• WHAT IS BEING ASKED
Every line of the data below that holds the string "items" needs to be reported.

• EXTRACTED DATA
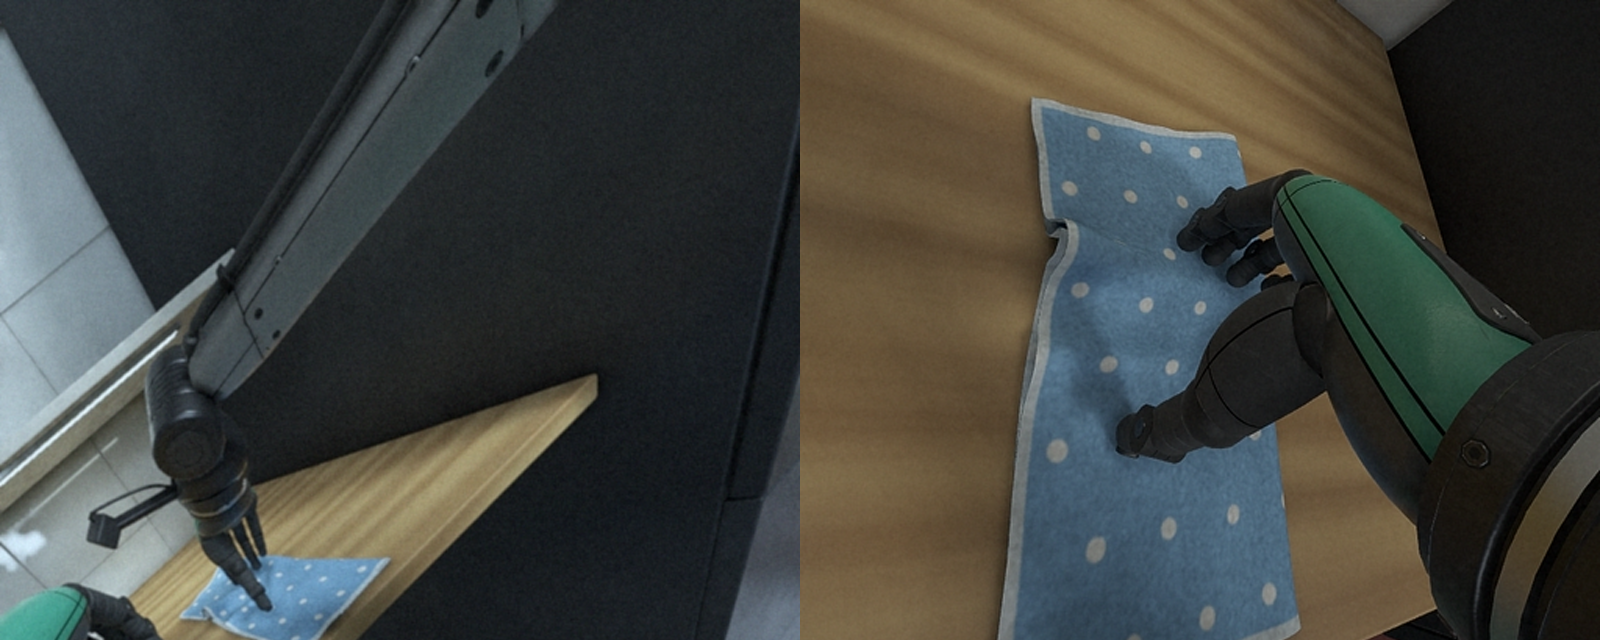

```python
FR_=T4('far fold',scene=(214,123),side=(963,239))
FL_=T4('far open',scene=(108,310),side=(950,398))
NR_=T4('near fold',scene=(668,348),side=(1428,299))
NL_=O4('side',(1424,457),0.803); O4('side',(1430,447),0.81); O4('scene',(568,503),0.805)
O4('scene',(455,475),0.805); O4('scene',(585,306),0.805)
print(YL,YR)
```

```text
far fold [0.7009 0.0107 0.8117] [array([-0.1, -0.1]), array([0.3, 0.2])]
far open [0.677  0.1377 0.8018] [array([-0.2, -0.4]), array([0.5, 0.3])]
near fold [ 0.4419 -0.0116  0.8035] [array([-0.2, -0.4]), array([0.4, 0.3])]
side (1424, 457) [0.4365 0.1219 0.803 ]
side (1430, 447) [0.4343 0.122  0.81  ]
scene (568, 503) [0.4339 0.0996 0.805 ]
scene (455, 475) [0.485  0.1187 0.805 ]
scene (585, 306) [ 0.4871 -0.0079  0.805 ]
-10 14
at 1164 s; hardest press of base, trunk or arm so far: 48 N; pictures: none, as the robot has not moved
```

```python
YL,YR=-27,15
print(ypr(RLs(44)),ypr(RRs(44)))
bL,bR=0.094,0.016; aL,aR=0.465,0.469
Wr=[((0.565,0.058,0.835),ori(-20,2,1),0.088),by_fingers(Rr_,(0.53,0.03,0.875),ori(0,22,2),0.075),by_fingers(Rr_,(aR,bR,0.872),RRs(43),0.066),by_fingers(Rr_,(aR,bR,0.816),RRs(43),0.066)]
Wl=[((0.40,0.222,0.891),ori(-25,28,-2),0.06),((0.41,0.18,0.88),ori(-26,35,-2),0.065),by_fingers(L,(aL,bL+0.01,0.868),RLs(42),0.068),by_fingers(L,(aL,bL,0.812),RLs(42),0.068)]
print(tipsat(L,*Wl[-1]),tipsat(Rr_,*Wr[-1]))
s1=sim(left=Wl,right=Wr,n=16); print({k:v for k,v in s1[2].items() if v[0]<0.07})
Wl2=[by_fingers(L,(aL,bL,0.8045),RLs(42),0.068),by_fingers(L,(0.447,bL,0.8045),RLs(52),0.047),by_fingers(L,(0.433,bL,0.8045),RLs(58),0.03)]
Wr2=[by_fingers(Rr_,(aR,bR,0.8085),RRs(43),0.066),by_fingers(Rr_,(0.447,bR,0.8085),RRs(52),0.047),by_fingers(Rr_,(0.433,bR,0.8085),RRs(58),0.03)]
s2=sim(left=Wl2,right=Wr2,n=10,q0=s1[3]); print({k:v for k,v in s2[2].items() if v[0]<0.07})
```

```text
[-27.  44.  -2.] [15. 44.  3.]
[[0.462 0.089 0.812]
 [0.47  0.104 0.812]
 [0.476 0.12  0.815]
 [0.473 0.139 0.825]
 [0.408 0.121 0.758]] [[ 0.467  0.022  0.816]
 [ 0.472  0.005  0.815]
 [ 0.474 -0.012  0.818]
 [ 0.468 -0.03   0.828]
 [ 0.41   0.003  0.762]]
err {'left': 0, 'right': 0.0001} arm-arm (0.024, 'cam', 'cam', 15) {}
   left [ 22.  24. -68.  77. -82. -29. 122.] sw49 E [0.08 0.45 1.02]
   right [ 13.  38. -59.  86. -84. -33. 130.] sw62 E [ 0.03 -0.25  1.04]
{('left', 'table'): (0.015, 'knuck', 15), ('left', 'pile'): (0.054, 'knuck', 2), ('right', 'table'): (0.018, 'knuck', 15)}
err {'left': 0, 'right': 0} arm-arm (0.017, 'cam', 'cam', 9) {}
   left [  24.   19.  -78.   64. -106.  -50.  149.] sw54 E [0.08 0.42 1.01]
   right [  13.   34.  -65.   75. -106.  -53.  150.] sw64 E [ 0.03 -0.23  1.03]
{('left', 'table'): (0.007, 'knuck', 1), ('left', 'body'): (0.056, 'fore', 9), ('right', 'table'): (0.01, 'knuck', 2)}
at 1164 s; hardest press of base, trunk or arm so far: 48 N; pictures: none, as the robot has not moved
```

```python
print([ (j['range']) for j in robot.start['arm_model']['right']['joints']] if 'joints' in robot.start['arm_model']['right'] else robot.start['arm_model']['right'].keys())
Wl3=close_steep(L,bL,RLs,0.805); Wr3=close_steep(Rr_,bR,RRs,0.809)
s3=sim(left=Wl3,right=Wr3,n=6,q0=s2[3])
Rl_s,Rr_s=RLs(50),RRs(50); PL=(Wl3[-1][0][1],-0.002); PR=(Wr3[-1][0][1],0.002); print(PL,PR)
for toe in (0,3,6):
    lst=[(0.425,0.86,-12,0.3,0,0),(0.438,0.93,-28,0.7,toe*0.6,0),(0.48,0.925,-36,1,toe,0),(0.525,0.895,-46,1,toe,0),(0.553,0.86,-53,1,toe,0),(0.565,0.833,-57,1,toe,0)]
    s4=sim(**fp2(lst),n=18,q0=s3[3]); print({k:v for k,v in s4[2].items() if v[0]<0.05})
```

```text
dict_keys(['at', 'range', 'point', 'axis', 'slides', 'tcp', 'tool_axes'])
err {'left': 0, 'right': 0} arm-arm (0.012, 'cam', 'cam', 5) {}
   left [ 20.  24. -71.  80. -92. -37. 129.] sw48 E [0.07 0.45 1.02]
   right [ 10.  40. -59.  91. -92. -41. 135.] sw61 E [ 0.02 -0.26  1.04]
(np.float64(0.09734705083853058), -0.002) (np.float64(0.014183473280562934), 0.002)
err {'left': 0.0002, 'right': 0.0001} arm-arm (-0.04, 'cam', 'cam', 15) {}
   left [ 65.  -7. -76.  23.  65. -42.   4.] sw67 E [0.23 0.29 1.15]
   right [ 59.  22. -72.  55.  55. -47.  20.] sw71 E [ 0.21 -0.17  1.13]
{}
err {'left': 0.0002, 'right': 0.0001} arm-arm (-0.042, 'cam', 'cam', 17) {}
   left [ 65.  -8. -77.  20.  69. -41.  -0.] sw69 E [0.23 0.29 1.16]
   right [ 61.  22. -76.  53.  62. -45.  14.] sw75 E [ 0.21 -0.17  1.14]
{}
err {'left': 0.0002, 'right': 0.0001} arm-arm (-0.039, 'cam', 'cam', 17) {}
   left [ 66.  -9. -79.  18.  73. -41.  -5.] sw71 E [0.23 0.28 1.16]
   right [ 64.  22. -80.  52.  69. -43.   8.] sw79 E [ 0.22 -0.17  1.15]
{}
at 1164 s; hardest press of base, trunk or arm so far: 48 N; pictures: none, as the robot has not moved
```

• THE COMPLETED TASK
s1=sim(left=Wl,right=Wr,n=16); print({k:v for k,v in s1[2].items() if v[0]<0.07})
s2=sim(left=Wl2,right=Wr2,n=10,q0=s1[3]); print({k:v for k,v in s2[2].items() if v[0]<0.07})
    s4=sim(**fp2(lst),n=18,q0=s3[3]); print({k:v for k,v in s4[2].items() if v[0]<0.05})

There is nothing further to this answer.